For a personal watercraft, most guys fishing salt water bays favor sit on top kayaks & wet suits. You can sit sideways. hanging your legs in the water, or straddle them when casting/fishing. There are some that have out riggers. And I've seen some cat toons. These are all hard boats, not inflatables.

Some of those things like you see at Bass Pro shops where two guys are bass fishing out of a ten foot long plastic cat boat with pedestal seats & powered by a trolling motor may be OK for a backyard pond, & one guy fly fishing. Two guys? Not fly fishing. Salt water? Not me baby.

The sit on top kayaks are not that popular for river use. At least not in the PNW. East coast? I don't know. You may be better off with multple boats. One for the salt, one for rivers, one for stillwater.

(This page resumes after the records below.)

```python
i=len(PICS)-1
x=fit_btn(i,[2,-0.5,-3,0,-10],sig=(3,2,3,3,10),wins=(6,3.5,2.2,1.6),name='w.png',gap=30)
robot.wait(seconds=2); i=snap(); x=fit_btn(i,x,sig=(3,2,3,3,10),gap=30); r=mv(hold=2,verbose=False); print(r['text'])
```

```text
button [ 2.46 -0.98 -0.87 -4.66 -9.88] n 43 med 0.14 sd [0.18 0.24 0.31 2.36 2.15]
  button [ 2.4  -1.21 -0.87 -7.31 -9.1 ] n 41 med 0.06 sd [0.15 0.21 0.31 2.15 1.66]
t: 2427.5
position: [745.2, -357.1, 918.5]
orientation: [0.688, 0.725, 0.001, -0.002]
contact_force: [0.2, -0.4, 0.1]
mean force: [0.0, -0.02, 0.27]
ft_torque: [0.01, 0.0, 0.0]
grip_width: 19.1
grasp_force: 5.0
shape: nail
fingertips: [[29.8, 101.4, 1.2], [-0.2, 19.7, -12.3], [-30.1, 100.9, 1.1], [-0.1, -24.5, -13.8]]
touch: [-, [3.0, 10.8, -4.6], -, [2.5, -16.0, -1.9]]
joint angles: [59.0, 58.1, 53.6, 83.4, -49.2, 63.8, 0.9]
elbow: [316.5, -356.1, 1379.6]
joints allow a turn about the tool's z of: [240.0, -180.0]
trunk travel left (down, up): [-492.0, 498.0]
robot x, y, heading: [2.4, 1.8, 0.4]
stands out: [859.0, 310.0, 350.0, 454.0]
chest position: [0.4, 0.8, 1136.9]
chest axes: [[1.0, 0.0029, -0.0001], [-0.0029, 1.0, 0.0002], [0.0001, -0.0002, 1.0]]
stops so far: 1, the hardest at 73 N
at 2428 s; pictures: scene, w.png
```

Myself, I prefer a float tube for inland still waters. Someone your size might look at a Fat Cat. Kind of a hybrid float tube catamaran. The problem I've found with kayaks and pontoon boats, any boat for that matter, fly fishing still water is the propulsion system. Oars and paddles require both hands. Which means put the rod in a holder. And the higher profile is more suseptable to being blown around by the wind. You have trouble working a shore or weed line, working oars/paddle and rod all at the same time. Float tubes are cheap, low maintainence, throw in the back of the truck/suv, up close and personal. While sitting in a float tube you will see things that you never see from a boat.

For moving water and the salt bays you might consider a drift boat. Maybe even with a small motor which you can always add later.